FHIR Chat · Launch Sequence · smart

Stream: smart

Topic: Launch Sequence


view this post on Zulip B Stibbe (Feb 05 2021 at 14:43):

An EHR initiates a “launch sequence” by opening an instance pointing to the app’s registered launch URL and passing some context.

The parameters iss and launch are included. For the launch we need an opaque identifier, and any EHR context associated with it. This parameter must be communicated back to the EHR at authorization time by passing along a launch parameter (see example below).

So is the following “launch sequence” allowed: GET https://app/launch?iss=https://ehr/fhir&launch=xyz123&patient=abc&task=123 according SMART?

I'm passing extra info about patient=abc and task=123 EHR context

view this post on Zulip Josh Mandel (Feb 05 2021 at 14:47):

This is not correct. Contextual data (and especially sensitive data like a patient ID) should not be passed to SMART apps via URL parameters. Instead, give the app an opaque launch parameter, and then at the end of the authorization process return the data you need as part of the access token response.

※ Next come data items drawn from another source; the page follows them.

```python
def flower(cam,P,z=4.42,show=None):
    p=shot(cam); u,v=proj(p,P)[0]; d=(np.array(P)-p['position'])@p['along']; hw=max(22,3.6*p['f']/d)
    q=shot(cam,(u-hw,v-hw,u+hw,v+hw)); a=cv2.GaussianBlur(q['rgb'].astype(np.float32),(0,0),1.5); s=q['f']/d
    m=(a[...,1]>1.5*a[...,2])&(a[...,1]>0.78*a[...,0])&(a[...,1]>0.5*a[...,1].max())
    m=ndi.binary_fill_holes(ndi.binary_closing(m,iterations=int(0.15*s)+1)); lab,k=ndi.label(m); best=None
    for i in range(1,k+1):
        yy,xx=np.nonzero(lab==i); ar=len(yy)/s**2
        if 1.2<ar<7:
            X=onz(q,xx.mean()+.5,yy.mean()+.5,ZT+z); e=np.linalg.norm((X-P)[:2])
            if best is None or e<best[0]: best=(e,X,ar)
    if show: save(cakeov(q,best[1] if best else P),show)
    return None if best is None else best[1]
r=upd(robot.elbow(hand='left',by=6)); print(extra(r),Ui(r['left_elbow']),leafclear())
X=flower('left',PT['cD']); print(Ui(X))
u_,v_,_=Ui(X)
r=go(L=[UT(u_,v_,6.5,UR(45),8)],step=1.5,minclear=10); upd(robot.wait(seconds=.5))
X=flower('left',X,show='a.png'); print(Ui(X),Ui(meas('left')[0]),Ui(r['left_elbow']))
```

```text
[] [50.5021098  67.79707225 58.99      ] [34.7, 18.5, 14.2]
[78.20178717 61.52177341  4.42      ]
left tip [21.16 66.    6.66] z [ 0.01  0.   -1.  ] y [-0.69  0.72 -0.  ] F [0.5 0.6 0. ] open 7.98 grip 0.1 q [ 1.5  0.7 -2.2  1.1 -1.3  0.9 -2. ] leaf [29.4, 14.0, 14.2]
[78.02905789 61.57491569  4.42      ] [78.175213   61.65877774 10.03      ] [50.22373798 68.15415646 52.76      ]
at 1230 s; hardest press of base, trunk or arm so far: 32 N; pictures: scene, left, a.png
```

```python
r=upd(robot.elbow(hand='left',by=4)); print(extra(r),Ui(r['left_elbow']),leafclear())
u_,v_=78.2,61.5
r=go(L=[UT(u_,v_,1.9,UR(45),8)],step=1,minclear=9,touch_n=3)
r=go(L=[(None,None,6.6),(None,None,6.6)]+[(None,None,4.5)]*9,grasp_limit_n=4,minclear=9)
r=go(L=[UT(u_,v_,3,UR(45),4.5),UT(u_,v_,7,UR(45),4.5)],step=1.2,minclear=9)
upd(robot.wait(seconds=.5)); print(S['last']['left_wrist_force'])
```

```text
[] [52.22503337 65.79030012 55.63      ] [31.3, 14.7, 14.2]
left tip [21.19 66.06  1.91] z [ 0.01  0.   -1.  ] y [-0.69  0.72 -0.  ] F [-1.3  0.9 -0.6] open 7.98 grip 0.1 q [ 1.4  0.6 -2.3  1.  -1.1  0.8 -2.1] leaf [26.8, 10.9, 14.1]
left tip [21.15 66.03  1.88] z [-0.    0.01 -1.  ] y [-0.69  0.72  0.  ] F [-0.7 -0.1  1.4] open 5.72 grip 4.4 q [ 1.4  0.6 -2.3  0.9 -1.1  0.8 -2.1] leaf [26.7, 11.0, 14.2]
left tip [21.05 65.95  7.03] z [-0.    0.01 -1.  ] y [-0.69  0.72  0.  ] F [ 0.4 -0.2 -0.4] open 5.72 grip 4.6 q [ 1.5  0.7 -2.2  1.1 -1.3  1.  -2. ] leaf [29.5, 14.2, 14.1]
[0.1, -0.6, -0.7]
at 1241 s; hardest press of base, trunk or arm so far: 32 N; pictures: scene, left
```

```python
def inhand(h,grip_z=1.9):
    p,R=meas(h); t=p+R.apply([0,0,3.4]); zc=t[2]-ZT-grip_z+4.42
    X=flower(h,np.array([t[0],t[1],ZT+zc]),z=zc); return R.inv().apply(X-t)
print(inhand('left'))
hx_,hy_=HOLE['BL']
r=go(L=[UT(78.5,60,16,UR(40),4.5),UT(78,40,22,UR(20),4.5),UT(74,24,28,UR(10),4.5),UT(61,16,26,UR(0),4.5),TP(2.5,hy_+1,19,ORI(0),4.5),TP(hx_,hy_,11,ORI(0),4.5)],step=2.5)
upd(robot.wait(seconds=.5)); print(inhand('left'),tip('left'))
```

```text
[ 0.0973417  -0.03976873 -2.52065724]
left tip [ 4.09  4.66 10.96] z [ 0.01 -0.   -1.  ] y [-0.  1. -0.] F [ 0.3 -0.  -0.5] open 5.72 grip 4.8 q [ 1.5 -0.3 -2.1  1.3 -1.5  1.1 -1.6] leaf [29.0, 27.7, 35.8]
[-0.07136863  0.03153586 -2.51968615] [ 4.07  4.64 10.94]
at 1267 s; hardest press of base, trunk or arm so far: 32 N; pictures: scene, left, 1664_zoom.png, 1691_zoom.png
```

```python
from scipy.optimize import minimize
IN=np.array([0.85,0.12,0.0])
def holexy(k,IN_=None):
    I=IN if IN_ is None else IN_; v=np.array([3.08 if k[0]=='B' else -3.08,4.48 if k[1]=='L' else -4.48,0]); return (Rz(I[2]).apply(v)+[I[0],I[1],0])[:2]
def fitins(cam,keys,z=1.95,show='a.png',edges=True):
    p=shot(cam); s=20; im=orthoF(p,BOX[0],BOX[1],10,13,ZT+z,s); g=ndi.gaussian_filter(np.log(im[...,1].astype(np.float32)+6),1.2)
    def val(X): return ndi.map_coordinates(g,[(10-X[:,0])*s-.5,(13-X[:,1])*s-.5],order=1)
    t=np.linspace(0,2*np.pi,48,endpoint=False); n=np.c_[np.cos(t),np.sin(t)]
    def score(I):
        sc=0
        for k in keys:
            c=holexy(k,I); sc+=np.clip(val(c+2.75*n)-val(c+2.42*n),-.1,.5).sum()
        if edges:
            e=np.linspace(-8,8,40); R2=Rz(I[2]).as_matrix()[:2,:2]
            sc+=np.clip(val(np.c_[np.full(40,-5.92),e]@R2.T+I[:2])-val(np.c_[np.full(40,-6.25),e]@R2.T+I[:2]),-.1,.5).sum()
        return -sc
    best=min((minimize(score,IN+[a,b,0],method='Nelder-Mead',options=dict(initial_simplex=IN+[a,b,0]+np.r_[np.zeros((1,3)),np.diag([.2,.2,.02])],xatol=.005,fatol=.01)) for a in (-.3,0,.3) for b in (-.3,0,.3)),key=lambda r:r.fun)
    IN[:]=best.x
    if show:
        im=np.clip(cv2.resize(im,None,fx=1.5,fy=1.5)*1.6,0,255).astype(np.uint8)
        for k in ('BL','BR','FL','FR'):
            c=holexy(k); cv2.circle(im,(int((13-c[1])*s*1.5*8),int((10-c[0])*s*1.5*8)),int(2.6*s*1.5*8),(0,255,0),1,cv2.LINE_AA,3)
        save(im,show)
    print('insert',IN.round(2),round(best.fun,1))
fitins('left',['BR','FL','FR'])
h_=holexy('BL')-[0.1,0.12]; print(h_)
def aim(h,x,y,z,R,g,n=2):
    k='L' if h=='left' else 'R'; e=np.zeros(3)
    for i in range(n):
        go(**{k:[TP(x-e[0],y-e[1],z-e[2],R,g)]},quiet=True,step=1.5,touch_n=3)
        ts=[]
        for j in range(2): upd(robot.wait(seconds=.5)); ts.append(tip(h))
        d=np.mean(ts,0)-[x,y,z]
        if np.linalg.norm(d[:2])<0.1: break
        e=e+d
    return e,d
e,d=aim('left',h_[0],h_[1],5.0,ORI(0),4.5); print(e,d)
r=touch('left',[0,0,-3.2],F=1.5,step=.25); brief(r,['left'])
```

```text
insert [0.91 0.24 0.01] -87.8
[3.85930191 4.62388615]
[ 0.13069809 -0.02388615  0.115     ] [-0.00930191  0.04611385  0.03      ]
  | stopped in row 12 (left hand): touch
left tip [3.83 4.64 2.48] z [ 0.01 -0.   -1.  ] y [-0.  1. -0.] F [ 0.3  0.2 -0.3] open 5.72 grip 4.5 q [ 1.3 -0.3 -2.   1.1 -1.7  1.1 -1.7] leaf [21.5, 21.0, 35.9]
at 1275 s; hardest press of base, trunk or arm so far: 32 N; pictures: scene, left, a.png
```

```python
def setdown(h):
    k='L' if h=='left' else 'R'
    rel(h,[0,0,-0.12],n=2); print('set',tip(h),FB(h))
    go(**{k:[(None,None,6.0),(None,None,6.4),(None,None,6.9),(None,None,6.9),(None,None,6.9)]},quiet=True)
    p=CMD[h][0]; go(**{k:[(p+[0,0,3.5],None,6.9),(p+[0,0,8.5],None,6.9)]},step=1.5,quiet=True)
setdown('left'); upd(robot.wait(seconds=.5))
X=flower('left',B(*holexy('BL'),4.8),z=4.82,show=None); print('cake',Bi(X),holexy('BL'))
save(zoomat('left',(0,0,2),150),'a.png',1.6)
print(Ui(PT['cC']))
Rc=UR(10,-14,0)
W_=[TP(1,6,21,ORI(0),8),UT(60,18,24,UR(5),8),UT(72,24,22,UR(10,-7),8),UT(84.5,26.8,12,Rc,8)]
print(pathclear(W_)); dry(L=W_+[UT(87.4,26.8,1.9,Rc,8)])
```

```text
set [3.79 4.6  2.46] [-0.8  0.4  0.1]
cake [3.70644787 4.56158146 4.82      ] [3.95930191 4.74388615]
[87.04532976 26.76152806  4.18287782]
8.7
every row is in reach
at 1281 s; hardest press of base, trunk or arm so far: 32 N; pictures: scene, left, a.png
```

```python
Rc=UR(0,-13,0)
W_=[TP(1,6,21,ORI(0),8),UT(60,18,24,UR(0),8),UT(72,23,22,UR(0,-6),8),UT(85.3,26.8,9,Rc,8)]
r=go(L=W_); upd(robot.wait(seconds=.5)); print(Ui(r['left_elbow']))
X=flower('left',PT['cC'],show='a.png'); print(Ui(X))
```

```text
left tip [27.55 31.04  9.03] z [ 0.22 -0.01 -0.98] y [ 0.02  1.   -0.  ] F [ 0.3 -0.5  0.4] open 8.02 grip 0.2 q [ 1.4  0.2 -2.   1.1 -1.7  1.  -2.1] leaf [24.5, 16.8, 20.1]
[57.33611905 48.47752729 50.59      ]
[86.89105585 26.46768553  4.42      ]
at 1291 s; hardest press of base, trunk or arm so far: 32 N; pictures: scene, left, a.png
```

view this post on Zulip Josh Mandel (Feb 05 2021 at 14:48):

Specifically for patient: this is a defined launch context parameter that we document for inclusion in the access token response. You can follow this pattern with task if you have a use case for task-passing.

view this post on Zulip B Stibbe (Feb 05 2021 at 15:38):

How does the *authorization process * get the EHR context from the host?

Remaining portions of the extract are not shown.